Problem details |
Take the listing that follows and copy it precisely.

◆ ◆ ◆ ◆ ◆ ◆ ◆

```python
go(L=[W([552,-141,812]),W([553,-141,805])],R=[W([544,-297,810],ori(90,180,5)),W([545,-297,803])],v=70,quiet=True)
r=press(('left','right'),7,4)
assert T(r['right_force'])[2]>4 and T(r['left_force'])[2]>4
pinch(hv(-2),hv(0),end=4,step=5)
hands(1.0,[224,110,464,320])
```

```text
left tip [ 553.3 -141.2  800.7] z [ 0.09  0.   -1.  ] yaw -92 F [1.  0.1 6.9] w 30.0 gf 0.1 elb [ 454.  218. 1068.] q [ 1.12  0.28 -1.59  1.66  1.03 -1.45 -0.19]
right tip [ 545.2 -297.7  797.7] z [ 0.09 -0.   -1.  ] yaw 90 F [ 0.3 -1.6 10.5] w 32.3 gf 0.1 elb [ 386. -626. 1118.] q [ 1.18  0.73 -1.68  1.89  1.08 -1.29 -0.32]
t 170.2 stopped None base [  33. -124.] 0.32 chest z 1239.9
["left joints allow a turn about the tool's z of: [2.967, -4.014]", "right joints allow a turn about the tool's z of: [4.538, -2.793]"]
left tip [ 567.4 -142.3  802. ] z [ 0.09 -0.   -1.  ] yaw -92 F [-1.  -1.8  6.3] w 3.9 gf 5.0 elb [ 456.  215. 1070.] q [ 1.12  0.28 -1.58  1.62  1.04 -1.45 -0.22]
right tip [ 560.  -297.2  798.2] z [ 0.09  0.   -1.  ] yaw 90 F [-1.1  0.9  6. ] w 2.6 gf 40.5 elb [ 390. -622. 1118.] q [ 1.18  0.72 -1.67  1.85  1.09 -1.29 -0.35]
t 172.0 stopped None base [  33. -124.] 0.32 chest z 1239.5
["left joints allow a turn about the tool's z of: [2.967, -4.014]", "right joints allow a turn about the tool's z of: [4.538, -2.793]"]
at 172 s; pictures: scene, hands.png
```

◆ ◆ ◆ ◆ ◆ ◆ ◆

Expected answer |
```python
go(L=[W([552,-141,812]),W([553,-141,805])],R=[W([544,-297,810],ori(90,180,5)),W([545,-297,803])],v=70,quiet=True)
r=press(('left','right'),7,4)
assert T(r['right_force'])[2]>4 and T(r['left_force'])[2]>4
pinch(hv(-2),hv(0),end=4,step=5)
hands(1.0,[224,110,464,320])
```

```text
left tip [ 553.3 -141.2  800.7] z [ 0.09  0.   -1.  ] yaw -92 F [1.  0.1 6.9] w 30.0 gf 0.1 elb [ 454.  218. 1068.] q [ 1.12  0.28 -1.59  1.66  1.03 -1.45 -0.19]
right tip [ 545.2 -297.7  797.7] z [ 0.09 -0.   -1.  ] yaw 90 F [ 0.3 -1.6 10.5] w 32.3 gf 0.1 elb [ 386. -626. 1118.] q [ 1.18  0.73 -1.68  1.89  1.08 -1.29 -0.32]
t 170.2 stopped None base [  33. -124.] 0.32 chest z 1239.9
["left joints allow a turn about the tool's z of: [2.967, -4.014]", "right joints allow a turn about the tool's z of: [4.538, -2.793]"]
left tip [ 567.4 -142.3  802. ] z [ 0.09 -0.   -1.  ] yaw -92 F [-1.  -1.8  6.3] w 3.9 gf 5.0 elb [ 456.  215. 1070.] q [ 1.12  0.28 -1.58  1.62  1.04 -1.45 -0.22]
right tip [ 560.  -297.2  798.2] z [ 0.09  0.   -1.  ] yaw 90 F [-1.1  0.9  6. ] w 2.6 gf 40.5 elb [ 390. -622. 1118.] q [ 1.18  0.72 -1.67  1.85  1.09 -1.29 -0.35]
t 172.0 stopped None base [  33. -124.] 0.32 chest z 1239.5
["left joints allow a turn about the tool's z of: [2.967, -4.014]", "right joints allow a turn about the tool's z of: [4.538, -2.793]"]
at 172 s; pictures: scene, hands.png
```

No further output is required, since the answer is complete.